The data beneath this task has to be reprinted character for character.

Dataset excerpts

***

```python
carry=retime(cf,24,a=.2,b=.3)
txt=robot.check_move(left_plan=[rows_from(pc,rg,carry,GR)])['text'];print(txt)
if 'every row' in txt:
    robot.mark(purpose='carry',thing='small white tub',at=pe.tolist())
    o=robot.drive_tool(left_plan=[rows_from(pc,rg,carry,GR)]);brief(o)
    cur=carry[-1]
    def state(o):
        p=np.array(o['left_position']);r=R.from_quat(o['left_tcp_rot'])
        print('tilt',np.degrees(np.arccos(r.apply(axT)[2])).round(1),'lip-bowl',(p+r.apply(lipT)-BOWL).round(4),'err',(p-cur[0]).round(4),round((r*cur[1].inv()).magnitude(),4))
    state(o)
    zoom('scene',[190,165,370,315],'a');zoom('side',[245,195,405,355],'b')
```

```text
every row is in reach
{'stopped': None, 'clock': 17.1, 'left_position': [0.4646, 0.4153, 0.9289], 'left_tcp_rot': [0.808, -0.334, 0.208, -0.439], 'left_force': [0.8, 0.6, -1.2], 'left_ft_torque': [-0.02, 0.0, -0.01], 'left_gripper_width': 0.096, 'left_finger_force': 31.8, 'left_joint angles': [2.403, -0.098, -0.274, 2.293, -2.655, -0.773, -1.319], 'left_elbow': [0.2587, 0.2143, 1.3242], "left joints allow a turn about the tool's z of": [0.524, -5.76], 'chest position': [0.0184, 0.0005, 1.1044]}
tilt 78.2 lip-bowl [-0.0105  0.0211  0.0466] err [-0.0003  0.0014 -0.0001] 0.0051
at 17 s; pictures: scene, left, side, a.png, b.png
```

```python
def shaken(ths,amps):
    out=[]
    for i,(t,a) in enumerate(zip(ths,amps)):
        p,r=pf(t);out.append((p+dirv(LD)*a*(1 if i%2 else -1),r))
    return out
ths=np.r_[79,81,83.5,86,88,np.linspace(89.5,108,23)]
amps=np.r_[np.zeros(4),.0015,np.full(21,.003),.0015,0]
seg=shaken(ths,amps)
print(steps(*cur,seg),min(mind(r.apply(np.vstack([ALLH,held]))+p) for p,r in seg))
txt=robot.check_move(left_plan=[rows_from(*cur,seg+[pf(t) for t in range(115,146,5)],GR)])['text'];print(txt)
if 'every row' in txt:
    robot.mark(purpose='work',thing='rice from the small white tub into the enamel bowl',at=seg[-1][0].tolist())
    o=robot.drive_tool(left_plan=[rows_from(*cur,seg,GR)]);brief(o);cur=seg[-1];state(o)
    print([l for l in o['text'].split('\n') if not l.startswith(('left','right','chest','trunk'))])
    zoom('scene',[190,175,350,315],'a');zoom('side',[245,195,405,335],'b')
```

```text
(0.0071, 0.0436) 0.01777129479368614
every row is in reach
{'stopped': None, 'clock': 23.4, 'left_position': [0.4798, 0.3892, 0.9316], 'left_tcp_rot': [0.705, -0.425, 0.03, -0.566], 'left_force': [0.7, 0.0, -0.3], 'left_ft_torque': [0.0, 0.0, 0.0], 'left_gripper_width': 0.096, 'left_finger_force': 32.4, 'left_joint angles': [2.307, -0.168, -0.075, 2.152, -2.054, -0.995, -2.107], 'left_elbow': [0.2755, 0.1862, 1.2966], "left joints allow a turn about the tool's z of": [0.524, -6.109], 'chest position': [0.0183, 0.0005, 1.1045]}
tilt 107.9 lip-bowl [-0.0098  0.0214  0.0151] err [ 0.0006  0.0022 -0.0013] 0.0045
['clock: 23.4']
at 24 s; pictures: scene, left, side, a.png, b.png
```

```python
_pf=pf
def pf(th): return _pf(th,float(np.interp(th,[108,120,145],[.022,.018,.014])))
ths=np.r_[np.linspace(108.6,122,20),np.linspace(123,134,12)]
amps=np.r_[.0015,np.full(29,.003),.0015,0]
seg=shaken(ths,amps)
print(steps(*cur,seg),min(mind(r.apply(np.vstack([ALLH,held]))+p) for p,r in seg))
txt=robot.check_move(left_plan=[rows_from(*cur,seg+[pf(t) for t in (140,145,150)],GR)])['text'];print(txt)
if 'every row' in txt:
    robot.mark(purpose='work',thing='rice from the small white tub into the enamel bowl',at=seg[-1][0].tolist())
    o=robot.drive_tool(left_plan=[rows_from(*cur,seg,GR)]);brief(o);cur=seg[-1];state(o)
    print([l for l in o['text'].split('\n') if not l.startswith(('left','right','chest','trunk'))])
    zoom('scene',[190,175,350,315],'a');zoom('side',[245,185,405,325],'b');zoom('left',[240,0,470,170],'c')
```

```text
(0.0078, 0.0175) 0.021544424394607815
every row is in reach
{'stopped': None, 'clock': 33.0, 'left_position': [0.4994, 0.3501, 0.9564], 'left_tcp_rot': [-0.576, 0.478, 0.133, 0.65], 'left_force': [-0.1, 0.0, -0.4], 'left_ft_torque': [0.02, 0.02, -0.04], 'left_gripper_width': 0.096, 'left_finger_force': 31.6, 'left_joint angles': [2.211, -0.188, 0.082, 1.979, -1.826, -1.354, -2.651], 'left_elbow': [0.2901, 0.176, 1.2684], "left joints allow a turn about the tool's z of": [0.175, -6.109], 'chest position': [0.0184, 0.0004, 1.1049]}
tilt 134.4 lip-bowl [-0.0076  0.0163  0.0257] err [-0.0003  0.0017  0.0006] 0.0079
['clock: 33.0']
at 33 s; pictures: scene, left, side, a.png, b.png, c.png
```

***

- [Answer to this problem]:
```python
carry=retime(cf,24,a=.2,b=.3)
txt=robot.check_move(left_plan=[rows_from(pc,rg,carry,GR)])['text'];print(txt)
if 'every row' in txt:
    robot.mark(purpose='carry',thing='small white tub',at=pe.tolist())
    o=robot.drive_tool(left_plan=[rows_from(pc,rg,carry,GR)]);brief(o)
    cur=carry[-1]
    def state(o):
        p=np.array(o['left_position']);r=R.from_quat(o['left_tcp_rot'])
        print('tilt',np.degrees(np.arccos(r.apply(axT)[2])).round(1),'lip-bowl',(p+r.apply(lipT)-BOWL).round(4),'err',(p-cur[0]).round(4),round((r*cur[1].inv()).magnitude(),4))
    state(o)
    zoom('scene',[190,165,370,315],'a');zoom('side',[245,195,405,355],'b')
```

```text
every row is in reach
{'stopped': None, 'clock': 17.1, 'left_position': [0.4646, 0.4153, 0.9289], 'left_tcp_rot': [0.808, -0.334, 0.208, -0.439], 'left_force': [0.8, 0.6, -1.2], 'left_ft_torque': [-0.02, 0.0, -0.01], 'left_gripper_width': 0.096, 'left_finger_force': 31.8, 'left_joint angles': [2.403, -0.098, -0.274, 2.293, -2.655, -0.773, -1.319], 'left_elbow': [0.2587, 0.2143, 1.3242], "left joints allow a turn about the tool's z of": [0.524, -5.76], 'chest position': [0.0184, 0.0005, 1.1044]}
tilt 78.2 lip-bowl [-0.0105  0.0211  0.0466] err [-0.0003  0.0014 -0.0001] 0.0051
at 17 s; pictures: scene, left, side, a.png, b.png
```

```python
def shaken(ths,amps):
    out=[]
    for i,(t,a) in enumerate(zip(ths,amps)):
        p,r=pf(t);out.append((p+dirv(LD)*a*(1 if i%2 else -1),r))
    return out
ths=np.r_[79,81,83.5,86,88,np.linspace(89.5,108,23)]
amps=np.r_[np.zeros(4),.0015,np.full(21,.003),.0015,0]
seg=shaken(ths,amps)
print(steps(*cur,seg),min(mind(r.apply(np.vstack([ALLH,held]))+p) for p,r in seg))
txt=robot.check_move(left_plan=[rows_from(*cur,seg+[pf(t) for t in range(115,146,5)],GR)])['text'];print(txt)
if 'every row' in txt:
    robot.mark(purpose='work',thing='rice from the small white tub into the enamel bowl',at=seg[-1][0].tolist())
    o=robot.drive_tool(left_plan=[rows_from(*cur,seg,GR)]);brief(o);cur=seg[-1];state(o)
    print([l for l in o['text'].split('\n') if not l.startswith(('left','right','chest','trunk'))])
    zoom('scene',[190,175,350,315],'a');zoom('side',[245,195,405,335],'b')
```

```text
(0.0071, 0.0436) 0.01777129479368614
every row is in reach
{'stopped': None, 'clock': 23.4, 'left_position': [0.4798, 0.3892, 0.9316], 'left_tcp_rot': [0.705, -0.425, 0.03, -0.566], 'left_force': [0.7, 0.0, -0.3], 'left_ft_torque': [0.0, 0.0, 0.0], 'left_gripper_width': 0.096, 'left_finger_force': 32.4, 'left_joint angles': [2.307, -0.168, -0.075, 2.152, -2.054, -0.995, -2.107], 'left_elbow': [0.2755, 0.1862, 1.2966], "left joints allow a turn about the tool's z of": [0.524, -6.109], 'chest position': [0.0183, 0.0005, 1.1045]}
tilt 107.9 lip-bowl [-0.0098  0.0214  0.0151] err [ 0.0006  0.0022 -0.0013] 0.0045
['clock: 23.4']
at 24 s; pictures: scene, left, side, a.png, b.png
```

```python
_pf=pf
def pf(th): return _pf(th,float(np.interp(th,[108,120,145],[.022,.018,.014])))
ths=np.r_[np.linspace(108.6,122,20),np.linspace(123,134,12)]
amps=np.r_[.0015,np.full(29,.003),.0015,0]
seg=shaken(ths,amps)
print(steps(*cur,seg),min(mind(r.apply(np.vstack([ALLH,held]))+p) for p,r in seg))
txt=robot.check_move(left_plan=[rows_from(*cur,seg+[pf(t) for t in (140,145,150)],GR)])['text'];print(txt)
if 'every row' in txt:
    robot.mark(purpose='work',thing='rice from the small white tub into the enamel bowl',at=seg[-1][0].tolist())
    o=robot.drive_tool(left_plan=[rows_from(*cur,seg,GR)]);brief(o);cur=seg[-1];state(o)
    print([l for l in o['text'].split('\n') if not l.startswith(('left','right','chest','trunk'))])
    zoom('scene',[190,175,350,315],'a');zoom('side',[245,185,405,325],'b');zoom('left',[240,0,470,170],'c')
```

```text
(0.0078, 0.0175) 0.021544424394607815
every row is in reach
{'stopped': None, 'clock': 33.0, 'left_position': [0.4994, 0.3501, 0.9564], 'left_tcp_rot': [-0.576, 0.478, 0.133, 0.65], 'left_force': [-0.1, 0.0, -0.4], 'left_ft_torque': [0.02, 0.02, -0.04], 'left_gripper_width': 0.096, 'left_finger_force': 31.6, 'left_joint angles': [2.211, -0.188, 0.082, 1.979, -1.826, -1.354, -2.651], 'left_elbow': [0.2901, 0.176, 1.2684], "left joints allow a turn about the tool's z of": [0.175, -6.109], 'chest position': [0.0184, 0.0004, 1.1049]}
tilt 134.4 lip-bowl [-0.0076  0.0163  0.0257] err [-0.0003  0.0017  0.0006] 0.0079
['clock: 33.0']
at 33 s; pictures: scene, left, side, a.png, b.png, c.png
```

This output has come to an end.